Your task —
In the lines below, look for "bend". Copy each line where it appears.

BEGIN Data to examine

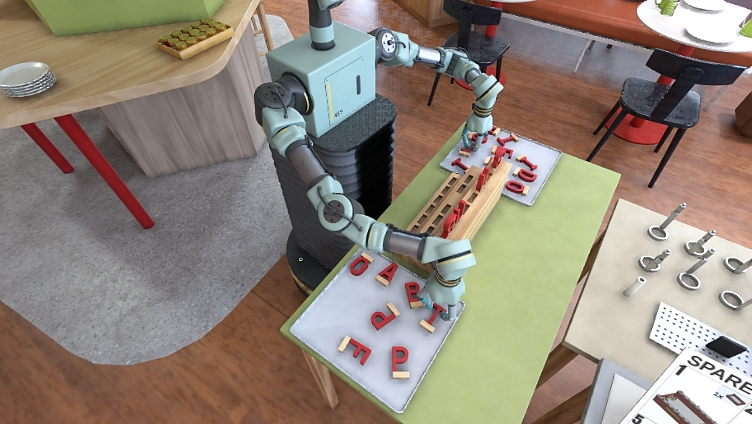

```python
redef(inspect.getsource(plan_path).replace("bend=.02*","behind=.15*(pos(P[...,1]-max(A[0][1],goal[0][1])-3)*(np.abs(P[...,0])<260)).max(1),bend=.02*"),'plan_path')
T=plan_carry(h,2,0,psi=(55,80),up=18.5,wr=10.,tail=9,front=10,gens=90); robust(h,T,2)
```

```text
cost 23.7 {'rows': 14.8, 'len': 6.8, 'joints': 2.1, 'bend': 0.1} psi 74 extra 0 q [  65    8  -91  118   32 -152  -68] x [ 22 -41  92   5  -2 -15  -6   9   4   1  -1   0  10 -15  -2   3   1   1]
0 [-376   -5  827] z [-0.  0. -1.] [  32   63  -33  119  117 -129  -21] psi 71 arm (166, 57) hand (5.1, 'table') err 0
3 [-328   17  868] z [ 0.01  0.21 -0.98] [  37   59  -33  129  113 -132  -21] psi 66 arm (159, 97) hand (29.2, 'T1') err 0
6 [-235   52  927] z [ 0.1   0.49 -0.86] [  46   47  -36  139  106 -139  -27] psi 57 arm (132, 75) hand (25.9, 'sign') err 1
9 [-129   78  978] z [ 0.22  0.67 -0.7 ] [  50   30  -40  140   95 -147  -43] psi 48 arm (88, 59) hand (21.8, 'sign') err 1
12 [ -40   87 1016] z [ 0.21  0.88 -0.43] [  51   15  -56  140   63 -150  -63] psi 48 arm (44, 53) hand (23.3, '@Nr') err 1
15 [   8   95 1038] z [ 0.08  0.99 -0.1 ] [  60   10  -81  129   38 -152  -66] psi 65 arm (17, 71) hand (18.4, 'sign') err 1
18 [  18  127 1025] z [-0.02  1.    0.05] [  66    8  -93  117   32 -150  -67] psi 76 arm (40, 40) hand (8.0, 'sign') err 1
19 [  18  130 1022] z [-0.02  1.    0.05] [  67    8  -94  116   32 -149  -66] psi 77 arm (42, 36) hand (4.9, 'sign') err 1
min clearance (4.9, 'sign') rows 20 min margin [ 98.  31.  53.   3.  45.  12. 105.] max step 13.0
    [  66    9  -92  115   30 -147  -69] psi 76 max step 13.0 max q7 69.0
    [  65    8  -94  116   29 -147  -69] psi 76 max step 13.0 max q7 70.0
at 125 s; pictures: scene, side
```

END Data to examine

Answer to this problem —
redef(inspect.getsource(plan_path).replace("bend=.02*","behind=.15*(pos(P[...,1]-max(A[0][1],goal[0][1])-3)*(np.abs(P[...,0])<260)).max(1),bend=.02*"),'plan_path')
cost 23.7 {'rows': 14.8, 'len': 6.8, 'joints': 2.1, 'bend': 0.1} psi 74 extra 0 q [  65    8  -91  118   32 -152  -68] x [ 22 -41  92   5  -2 -15  -6   9   4   1  -1   0  10 -15  -2   3   1   1]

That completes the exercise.